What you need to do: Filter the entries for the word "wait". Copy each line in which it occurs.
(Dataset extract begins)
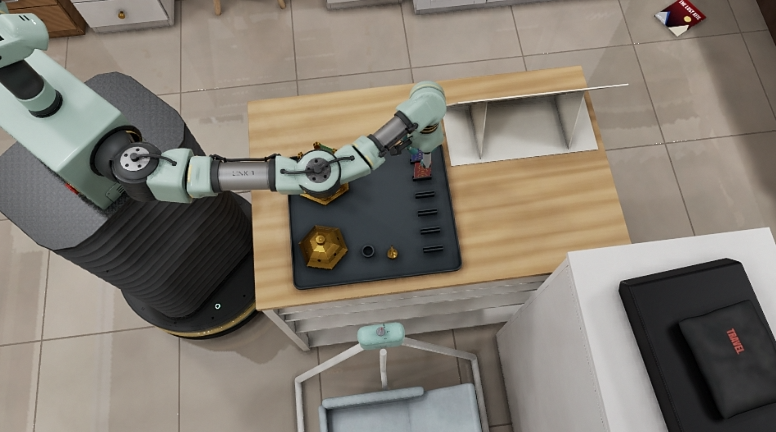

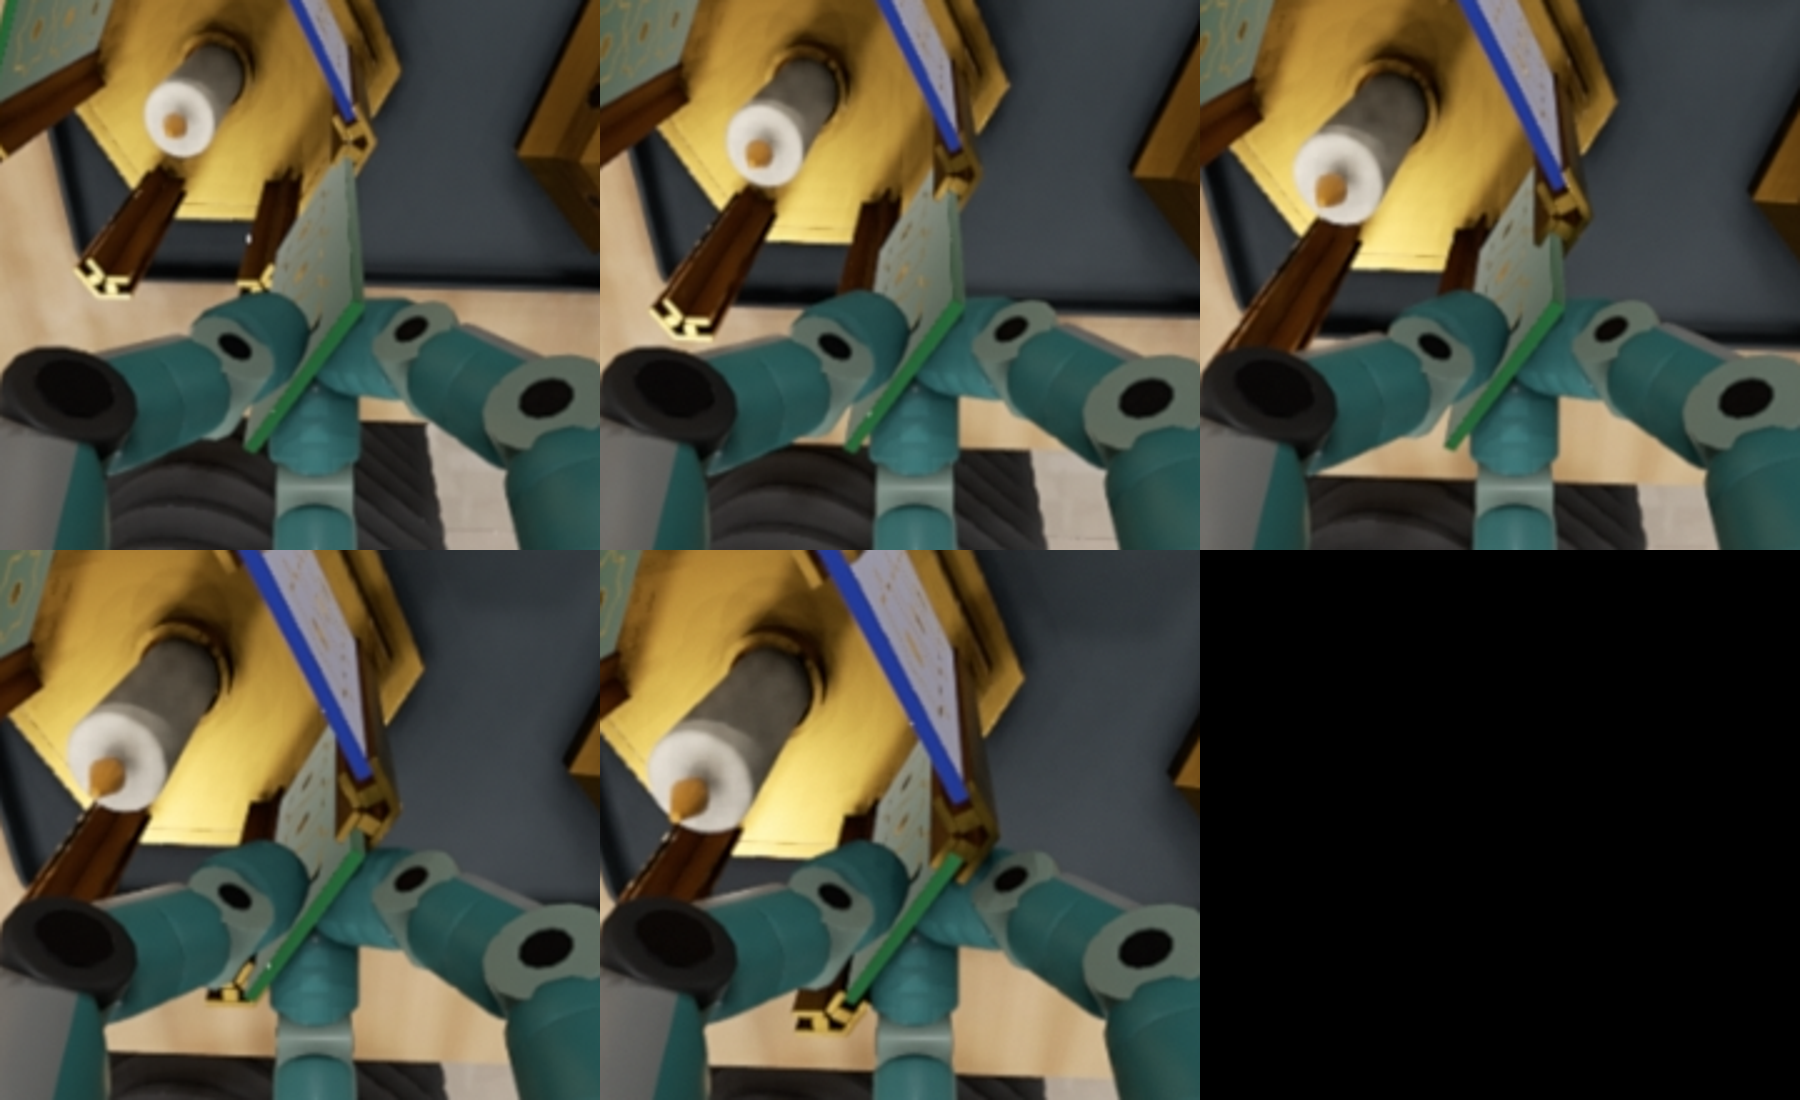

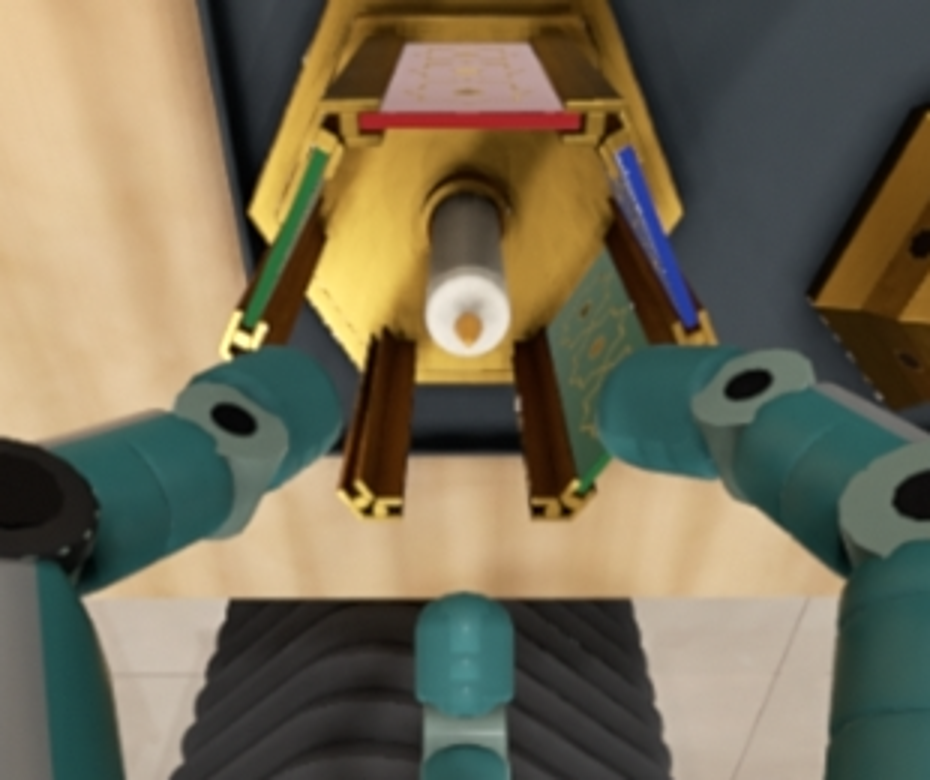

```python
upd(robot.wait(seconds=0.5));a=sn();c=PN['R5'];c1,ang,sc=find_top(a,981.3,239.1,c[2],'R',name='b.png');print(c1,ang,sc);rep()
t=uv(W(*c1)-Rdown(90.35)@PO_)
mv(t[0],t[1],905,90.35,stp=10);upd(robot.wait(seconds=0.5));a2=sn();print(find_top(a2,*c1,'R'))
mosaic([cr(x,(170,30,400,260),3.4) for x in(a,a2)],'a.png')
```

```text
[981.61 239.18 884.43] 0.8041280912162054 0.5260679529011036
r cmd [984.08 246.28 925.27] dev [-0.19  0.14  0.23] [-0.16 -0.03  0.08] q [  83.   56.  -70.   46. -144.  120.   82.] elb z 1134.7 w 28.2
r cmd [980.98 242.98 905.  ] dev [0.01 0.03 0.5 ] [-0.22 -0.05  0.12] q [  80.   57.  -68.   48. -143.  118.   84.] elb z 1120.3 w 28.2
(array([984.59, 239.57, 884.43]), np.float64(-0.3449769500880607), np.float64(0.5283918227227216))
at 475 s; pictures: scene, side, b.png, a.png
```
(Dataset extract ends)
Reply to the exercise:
upd(robot.wait(seconds=0.5));a=sn();c=PN['R5'];c1,ang,sc=find_top(a,981.3,239.1,c[2],'R',name='b.png');print(c1,ang,sc);rep()
mv(t[0],t[1],905,90.35,stp=10);upd(robot.wait(seconds=0.5));a2=sn();print(find_top(a2,*c1,'R'))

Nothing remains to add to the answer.